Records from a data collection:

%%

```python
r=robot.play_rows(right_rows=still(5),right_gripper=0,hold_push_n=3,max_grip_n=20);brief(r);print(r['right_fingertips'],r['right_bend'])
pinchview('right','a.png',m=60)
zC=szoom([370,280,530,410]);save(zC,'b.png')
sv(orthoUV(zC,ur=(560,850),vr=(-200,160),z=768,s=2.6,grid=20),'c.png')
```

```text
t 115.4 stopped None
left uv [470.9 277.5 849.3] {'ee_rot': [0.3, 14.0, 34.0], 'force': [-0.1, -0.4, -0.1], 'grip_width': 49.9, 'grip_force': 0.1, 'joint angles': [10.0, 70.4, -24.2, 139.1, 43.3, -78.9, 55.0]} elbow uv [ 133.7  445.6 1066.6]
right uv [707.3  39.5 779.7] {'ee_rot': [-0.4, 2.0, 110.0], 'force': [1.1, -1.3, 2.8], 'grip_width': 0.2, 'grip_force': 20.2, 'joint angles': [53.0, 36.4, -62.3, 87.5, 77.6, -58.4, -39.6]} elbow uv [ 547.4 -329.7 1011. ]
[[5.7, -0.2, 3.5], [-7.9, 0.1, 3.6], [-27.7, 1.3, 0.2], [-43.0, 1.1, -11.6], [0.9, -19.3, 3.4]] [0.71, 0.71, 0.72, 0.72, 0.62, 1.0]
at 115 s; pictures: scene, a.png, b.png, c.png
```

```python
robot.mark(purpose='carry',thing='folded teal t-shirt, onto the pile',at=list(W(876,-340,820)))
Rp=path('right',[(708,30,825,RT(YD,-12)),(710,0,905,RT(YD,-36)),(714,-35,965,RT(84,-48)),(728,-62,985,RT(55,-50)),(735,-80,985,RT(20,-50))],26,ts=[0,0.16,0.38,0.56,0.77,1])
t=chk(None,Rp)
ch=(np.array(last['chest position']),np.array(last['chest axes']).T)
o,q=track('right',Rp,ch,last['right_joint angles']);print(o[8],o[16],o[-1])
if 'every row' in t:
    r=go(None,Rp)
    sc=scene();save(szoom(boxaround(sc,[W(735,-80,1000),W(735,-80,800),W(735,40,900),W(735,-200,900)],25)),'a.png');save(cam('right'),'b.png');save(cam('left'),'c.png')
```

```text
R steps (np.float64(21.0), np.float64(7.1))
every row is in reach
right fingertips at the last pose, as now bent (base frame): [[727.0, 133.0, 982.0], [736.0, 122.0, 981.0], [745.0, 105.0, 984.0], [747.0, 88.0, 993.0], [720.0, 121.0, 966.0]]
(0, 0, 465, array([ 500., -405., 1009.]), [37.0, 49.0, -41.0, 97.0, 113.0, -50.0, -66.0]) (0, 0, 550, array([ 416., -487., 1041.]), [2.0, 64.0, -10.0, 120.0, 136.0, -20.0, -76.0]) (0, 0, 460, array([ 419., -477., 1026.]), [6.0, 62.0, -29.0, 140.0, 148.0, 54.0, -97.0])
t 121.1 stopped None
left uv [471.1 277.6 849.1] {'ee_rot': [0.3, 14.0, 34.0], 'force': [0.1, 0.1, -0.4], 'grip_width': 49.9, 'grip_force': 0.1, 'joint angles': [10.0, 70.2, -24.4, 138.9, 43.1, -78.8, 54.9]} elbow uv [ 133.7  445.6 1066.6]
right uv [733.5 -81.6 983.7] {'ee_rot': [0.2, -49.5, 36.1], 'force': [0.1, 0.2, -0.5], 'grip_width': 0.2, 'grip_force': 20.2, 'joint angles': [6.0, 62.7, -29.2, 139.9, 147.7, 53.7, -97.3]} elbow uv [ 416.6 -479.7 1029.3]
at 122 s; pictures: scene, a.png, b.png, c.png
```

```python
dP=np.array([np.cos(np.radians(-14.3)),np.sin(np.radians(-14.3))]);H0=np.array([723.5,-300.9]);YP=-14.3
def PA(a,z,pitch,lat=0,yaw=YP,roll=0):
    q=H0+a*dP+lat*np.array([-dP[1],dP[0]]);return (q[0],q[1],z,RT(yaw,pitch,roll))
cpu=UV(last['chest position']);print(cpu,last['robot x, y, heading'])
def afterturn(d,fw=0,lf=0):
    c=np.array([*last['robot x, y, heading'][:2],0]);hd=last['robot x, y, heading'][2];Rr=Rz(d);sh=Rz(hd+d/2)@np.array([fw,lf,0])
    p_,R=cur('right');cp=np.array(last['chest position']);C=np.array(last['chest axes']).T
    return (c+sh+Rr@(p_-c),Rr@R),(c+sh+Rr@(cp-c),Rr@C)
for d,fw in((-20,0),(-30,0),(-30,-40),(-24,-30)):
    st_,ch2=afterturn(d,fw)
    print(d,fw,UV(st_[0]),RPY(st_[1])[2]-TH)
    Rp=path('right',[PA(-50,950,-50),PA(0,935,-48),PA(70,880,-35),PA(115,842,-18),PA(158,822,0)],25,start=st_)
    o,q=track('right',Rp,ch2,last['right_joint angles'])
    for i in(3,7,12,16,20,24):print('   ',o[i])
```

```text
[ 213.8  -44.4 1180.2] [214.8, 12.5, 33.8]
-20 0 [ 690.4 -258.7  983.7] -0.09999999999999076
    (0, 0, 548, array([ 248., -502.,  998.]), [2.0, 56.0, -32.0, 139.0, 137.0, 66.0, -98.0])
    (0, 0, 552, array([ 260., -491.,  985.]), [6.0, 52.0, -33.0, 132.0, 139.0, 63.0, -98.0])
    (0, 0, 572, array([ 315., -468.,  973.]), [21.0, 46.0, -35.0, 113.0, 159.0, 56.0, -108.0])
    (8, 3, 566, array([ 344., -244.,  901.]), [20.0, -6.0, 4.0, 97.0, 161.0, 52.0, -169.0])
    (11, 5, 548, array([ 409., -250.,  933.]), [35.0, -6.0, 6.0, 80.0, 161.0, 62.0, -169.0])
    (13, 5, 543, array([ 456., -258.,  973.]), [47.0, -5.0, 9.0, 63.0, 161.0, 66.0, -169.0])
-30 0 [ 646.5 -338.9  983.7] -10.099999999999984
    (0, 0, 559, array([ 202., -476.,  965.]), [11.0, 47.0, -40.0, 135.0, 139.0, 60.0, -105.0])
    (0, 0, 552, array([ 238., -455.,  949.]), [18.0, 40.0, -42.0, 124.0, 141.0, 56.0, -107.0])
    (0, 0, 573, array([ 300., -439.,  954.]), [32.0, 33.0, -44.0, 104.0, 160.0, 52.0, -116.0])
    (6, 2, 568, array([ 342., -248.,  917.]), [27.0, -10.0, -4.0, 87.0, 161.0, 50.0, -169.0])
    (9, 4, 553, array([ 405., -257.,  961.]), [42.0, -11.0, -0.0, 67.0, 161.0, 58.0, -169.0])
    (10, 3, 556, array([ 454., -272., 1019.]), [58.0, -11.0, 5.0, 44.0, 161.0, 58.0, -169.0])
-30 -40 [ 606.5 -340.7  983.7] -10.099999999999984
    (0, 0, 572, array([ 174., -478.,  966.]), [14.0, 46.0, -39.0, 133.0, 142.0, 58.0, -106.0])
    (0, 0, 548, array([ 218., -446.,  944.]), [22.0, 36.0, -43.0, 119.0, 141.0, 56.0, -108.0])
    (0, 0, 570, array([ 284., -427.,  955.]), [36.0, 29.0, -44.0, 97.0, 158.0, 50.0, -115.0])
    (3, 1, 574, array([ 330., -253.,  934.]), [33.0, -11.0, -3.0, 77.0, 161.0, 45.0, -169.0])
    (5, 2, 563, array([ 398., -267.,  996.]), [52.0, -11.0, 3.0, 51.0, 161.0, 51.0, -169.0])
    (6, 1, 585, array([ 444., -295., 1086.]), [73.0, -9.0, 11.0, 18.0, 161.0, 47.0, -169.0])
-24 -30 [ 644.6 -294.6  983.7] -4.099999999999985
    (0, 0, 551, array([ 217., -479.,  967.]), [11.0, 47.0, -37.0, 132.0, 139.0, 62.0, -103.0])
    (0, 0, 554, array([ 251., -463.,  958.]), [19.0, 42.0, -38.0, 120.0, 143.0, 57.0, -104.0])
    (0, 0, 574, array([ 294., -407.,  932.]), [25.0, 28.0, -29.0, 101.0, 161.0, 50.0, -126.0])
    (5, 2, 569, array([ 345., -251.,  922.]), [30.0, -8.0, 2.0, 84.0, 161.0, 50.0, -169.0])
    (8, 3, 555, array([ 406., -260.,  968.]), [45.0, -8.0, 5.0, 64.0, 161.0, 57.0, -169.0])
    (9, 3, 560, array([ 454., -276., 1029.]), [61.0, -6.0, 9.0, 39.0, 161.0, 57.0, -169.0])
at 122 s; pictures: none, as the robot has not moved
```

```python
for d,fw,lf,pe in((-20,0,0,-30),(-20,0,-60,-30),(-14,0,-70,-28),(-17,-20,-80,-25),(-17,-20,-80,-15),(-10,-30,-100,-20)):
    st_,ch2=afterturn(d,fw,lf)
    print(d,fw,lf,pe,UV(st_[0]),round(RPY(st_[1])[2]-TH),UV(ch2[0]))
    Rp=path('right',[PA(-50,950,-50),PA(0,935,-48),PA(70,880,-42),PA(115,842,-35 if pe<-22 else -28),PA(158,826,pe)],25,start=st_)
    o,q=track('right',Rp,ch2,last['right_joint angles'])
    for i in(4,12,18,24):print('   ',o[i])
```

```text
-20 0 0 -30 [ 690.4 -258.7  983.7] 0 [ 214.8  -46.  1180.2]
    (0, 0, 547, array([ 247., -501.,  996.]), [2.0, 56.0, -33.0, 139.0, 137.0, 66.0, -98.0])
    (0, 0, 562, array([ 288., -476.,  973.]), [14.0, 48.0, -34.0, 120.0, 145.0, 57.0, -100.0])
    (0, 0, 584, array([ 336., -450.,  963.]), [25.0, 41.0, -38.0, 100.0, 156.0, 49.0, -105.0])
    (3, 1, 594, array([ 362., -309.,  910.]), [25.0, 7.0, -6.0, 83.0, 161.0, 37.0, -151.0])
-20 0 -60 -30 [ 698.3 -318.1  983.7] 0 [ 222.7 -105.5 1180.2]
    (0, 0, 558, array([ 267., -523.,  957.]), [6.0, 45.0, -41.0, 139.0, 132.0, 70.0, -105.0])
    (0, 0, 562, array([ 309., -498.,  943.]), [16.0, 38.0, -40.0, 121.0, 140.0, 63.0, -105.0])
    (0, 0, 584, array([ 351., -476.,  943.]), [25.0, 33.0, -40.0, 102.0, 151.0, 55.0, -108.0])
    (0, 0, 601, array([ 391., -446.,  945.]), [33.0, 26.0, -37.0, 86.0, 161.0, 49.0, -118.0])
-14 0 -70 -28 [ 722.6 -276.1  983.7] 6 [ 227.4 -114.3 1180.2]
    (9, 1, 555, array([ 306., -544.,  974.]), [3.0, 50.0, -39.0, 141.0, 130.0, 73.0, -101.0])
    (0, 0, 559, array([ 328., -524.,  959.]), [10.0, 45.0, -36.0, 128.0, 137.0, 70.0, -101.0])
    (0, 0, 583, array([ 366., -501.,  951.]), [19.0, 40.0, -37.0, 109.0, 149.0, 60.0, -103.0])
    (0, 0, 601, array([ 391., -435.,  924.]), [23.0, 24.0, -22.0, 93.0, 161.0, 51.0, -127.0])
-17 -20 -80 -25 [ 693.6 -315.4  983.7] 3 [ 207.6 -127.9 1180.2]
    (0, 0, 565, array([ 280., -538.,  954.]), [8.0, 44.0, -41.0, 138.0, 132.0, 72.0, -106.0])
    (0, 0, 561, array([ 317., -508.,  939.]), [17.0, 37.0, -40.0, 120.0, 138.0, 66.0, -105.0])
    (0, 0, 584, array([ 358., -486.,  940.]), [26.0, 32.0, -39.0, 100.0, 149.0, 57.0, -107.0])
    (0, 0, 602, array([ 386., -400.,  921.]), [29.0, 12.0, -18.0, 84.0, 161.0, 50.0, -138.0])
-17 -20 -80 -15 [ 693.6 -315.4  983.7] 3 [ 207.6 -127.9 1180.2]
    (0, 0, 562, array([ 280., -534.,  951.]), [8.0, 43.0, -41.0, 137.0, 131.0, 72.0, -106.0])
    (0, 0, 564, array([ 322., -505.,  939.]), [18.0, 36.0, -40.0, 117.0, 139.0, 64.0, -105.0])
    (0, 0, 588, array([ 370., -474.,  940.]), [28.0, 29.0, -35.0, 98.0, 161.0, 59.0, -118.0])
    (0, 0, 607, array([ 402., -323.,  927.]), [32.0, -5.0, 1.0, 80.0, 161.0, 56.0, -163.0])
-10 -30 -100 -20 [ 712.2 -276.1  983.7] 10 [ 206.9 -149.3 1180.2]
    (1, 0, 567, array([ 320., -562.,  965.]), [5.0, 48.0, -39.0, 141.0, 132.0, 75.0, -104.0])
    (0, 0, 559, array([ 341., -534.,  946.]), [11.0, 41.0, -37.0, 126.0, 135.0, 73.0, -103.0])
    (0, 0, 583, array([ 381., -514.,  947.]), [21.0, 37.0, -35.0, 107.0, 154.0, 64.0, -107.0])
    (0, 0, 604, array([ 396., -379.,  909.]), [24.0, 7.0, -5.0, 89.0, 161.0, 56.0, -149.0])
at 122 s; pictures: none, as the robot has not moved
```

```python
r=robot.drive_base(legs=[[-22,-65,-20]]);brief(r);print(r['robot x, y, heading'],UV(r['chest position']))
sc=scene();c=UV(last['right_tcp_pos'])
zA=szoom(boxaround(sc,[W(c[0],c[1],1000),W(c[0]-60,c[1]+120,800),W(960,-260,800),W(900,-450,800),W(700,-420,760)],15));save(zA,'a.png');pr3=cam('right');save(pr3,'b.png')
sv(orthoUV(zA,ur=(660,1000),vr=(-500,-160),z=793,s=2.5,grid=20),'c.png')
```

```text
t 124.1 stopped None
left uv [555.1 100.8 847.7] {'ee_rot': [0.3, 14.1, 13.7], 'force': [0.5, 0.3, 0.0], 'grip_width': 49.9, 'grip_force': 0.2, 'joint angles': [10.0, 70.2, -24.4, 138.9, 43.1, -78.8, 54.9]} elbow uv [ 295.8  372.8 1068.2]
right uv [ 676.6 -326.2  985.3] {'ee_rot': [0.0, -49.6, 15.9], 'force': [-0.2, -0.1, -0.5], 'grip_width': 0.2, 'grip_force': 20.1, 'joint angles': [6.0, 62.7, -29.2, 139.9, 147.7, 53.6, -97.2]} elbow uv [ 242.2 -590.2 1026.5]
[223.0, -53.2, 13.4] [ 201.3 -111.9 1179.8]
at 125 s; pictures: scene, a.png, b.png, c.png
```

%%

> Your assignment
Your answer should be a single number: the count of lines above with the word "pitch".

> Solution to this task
2